[Haskell-cafe] Naturality condition for inits

[Derek Elkins]

On Sat, 2009-03-07 at 22:18 +0000, R J wrote:
> Here's another Bird problem that's stymied me:
> 
> The function "inits" computes the list of initial segments of a list;
> its type is inits :: [a] -> [[a]].  What is the appropriate naturality
> condition for "inits"?

A natural transformation is between two Functors f and g is a
polymorphic function t :: (Functor f, Functor g) => f a -> g a.  The
naturality condition is the free theorem which states*:
for any function f :: A -> B, t . fmap f = fmap f . t
Note that fmap is being used in two different instances here.
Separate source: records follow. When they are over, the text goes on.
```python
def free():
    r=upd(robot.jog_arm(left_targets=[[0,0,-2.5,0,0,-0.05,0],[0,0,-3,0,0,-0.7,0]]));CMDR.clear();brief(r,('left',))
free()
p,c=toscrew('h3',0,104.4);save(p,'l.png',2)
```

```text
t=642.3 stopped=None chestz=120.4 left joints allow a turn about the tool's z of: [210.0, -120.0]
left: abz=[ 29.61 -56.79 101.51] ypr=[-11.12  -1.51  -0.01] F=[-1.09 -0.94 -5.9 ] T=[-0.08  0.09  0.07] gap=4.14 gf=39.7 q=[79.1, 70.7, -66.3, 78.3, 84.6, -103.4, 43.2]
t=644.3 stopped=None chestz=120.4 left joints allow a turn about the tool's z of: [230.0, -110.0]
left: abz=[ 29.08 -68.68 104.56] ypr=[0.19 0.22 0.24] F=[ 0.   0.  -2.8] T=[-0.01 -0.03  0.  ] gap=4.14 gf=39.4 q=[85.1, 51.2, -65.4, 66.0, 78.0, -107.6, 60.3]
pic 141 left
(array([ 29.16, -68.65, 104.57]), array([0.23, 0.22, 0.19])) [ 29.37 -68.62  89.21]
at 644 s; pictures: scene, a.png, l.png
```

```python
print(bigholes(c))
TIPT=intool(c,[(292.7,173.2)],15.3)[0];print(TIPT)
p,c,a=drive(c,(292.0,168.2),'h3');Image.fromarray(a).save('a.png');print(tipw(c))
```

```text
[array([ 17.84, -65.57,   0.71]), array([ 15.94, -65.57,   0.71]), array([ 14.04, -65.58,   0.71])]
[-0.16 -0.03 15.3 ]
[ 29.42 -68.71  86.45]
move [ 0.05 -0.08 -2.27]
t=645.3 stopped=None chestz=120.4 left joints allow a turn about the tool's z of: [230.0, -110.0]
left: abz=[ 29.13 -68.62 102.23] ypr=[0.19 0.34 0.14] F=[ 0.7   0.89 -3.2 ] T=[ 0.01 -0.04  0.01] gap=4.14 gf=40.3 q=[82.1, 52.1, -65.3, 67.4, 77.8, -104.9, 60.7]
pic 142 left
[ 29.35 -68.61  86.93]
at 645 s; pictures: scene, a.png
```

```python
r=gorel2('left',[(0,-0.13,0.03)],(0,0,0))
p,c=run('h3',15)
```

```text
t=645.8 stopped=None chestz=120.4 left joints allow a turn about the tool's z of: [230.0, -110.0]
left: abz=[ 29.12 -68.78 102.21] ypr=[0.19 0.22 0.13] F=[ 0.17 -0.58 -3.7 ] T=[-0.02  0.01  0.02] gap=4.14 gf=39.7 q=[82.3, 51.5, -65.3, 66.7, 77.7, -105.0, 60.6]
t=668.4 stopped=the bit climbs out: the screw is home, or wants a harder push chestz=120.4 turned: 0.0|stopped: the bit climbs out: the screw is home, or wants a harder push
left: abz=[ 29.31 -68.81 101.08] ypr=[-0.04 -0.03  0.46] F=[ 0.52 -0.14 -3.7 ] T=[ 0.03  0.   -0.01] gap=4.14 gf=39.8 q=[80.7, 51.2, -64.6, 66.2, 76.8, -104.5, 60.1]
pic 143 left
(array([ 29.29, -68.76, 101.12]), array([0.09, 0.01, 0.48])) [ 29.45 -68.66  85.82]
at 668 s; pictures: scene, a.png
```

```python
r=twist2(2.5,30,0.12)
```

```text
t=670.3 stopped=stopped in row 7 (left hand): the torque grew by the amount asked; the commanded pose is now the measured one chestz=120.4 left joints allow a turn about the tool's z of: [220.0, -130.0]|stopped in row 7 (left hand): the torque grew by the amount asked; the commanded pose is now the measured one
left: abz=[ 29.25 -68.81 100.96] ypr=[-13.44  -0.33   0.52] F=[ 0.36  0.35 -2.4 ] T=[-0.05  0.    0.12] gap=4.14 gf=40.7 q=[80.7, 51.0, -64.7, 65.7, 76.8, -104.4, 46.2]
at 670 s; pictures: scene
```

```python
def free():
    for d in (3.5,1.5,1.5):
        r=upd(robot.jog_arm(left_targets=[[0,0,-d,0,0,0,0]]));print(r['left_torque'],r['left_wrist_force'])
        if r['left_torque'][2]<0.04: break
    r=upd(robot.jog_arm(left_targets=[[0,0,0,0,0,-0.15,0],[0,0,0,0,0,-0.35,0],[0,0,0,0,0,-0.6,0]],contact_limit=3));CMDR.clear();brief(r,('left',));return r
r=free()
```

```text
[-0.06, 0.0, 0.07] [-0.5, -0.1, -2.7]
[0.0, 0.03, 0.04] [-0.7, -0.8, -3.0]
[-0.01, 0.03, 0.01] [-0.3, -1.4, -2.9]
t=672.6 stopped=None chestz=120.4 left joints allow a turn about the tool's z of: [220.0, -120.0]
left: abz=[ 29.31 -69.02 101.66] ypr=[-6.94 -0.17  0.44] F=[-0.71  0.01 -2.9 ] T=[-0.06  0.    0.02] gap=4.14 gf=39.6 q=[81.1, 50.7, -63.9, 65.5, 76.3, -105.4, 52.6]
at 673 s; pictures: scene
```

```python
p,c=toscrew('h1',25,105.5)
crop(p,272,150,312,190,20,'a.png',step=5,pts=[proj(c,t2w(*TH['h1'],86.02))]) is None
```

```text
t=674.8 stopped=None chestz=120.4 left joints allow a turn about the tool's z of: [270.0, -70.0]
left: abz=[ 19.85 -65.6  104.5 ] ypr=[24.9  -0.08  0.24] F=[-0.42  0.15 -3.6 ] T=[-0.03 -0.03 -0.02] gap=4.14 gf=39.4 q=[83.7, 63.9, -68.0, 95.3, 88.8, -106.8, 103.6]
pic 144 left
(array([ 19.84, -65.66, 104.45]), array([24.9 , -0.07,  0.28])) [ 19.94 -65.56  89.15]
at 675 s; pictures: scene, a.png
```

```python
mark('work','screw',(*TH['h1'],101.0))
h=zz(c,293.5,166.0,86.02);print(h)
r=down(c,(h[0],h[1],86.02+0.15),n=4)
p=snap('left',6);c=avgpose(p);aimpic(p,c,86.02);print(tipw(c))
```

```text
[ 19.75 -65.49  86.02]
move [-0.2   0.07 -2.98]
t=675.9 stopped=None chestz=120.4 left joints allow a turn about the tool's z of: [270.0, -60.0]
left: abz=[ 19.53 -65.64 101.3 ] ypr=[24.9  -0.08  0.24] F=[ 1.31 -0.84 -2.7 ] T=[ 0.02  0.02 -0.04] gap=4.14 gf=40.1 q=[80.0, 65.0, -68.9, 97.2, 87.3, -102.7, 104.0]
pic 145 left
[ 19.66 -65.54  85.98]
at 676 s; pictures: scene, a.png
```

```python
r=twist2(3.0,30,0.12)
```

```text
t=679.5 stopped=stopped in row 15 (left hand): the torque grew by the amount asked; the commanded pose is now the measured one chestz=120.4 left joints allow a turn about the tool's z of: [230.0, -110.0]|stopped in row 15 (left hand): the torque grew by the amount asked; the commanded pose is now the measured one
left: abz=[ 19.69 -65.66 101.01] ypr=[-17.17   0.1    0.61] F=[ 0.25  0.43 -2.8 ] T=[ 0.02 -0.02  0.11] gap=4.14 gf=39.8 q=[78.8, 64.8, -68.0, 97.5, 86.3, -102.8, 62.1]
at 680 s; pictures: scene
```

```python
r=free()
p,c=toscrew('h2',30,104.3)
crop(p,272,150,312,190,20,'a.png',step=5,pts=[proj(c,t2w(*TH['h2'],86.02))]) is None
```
For lists, fmap = map and so we have for any polymorphic function [a] ->
[a] using reverse as a representative,
map f . reverse = reverse . map f.

inits is a natural transformation between [] and [] . [] (where . is
type-level composition and not expressible in Haskell).  Functors
compose just by composing their fmaps, so fmap for [] . [] is simply
map . map, therefore the naturality condition for inits is the
following:
for any function f :: A -> B,
inits . map f = map (map f) . inits
which you can easily prove.

* Actually there are some restrictions relating to bottom.